When interviewed, Ty states that he had first met Clare when she was attending a teacher conference in his city. He had been working as a bartender and fallen instantly in love with her, so he followed her home and began squatting in a nearby abandoned factory, taking work at a local bar. He decided to begin dating Georgie after deciding that she needed to be protected, not out of actual love for the girl. He justifies his killings by saying that both Rick and Ella were upsetting Clare, having learned about them from her journal. He gives similar rationales for Simon and Georgie, adding that once they were gone he and Clare could start over.

The novel ends with Clare noting that she was encouraged to take a position as the deputy lead of the English department. Georgie shows promise as a horror writer. She uncovers the truth about Marianna: she was a dog, and Holland doted upon Marianna after his wife's death.

=== "The Stranger" ===
The short story begins with an anonymous narrator sharing a story and brandy with another passenger. When the narrator was a young man studying divinity in Cambridge, he was invited to join the prestigious Hell Club. For the initiation ceremony he and several others were, at midnight, to enter an abandoned home blindfolded, light a candle, and proclaim "Hell is Empty" from a window on the house's upper floors, then wait for the others to answer "and all the devils are here!". When it comes time for the narrator to make his trek, he succeeds in performing his task but when removing his blindfold he discovers that the others have all been murdered. Only a couple of other members that were with him survived and they are sworn to secrecy. The bodies are discovered and although there are rumors about their ties to the murders, they are never questioned. In the following years the narrator manages to temporarily achieve normalcy but becomes withdrawn and obsessed when the other survivors of the night's murders are discovered murdered on Halloween, one each year. Determined not to fall victim as he is the only one left, the narrator has chosen to travel on a train, accompanied by his faithful hound Herbert.

He concludes the narration by noting that the passenger must be feeling the effect of the brandy, which he laced with a plant that can paralyze the drinker and subject them to hallucinations. The narrator apologizes, stating that he doesn't know what is after him but hopes that it will be satisfied by the passenger's life instead.

== Development ==
Griffith chose to set the novel in an ordinary school as she "wanted to set the book somewhere very everyday as well, somewhere that can bridge the everyday and the more spooky and surreal". She drew upon her twin children when writing the character of Georgie and her own experiences of writing a diary, a practice she has kept up since the age of 11, for Clare's habit of journal writing. Griffith stated that she was interested in revisiting the character but that The Stranger Diaries was initially intended to be a standalone novel. In 2020 she released the second novel in the series, The Postscript Murders, through Quercus Publishing.

==Release==
The Stranger Diaries was first published in paperback format in the United Kingdom during 2018 through Quercus Publishing. It was re-published in hardcover in the United States and United Kingdom on 5 March 2019 through Houghton Mifflin. An audiobook adaptation narrated by Esther Wane, Sarah Feathers, and Anjana Vasan Quercus, with Andrew Wincott narrating the portions of "The Stranger", was released through Quercus Publishing and Recorded Books.
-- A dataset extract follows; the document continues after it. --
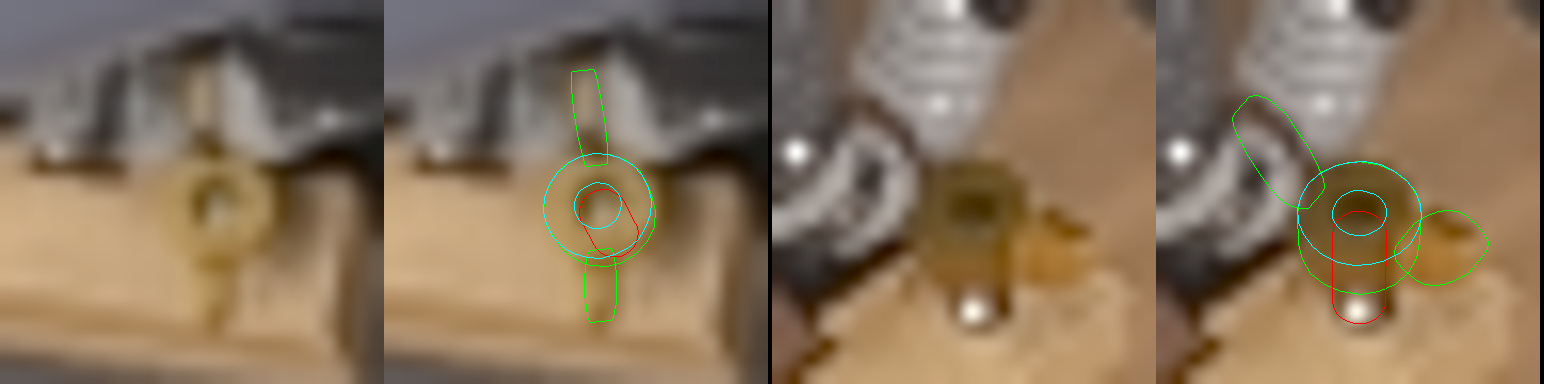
A Swedish translation by Carla Wiberg was published in Sweden through Modernista, which also released an audiobook adaptation narrated by Angela Kovács. Hugo Thriller published a French translation that same year, under the title Le Journal de Claire Cassidy.

==Reception==
The Guardian and Seattle Times both reviewed The Stranger Diaries, with the Seattle Times drawing comparison to Anthony Horowitz's Magpie Murders and both outlets praising the novel's characters.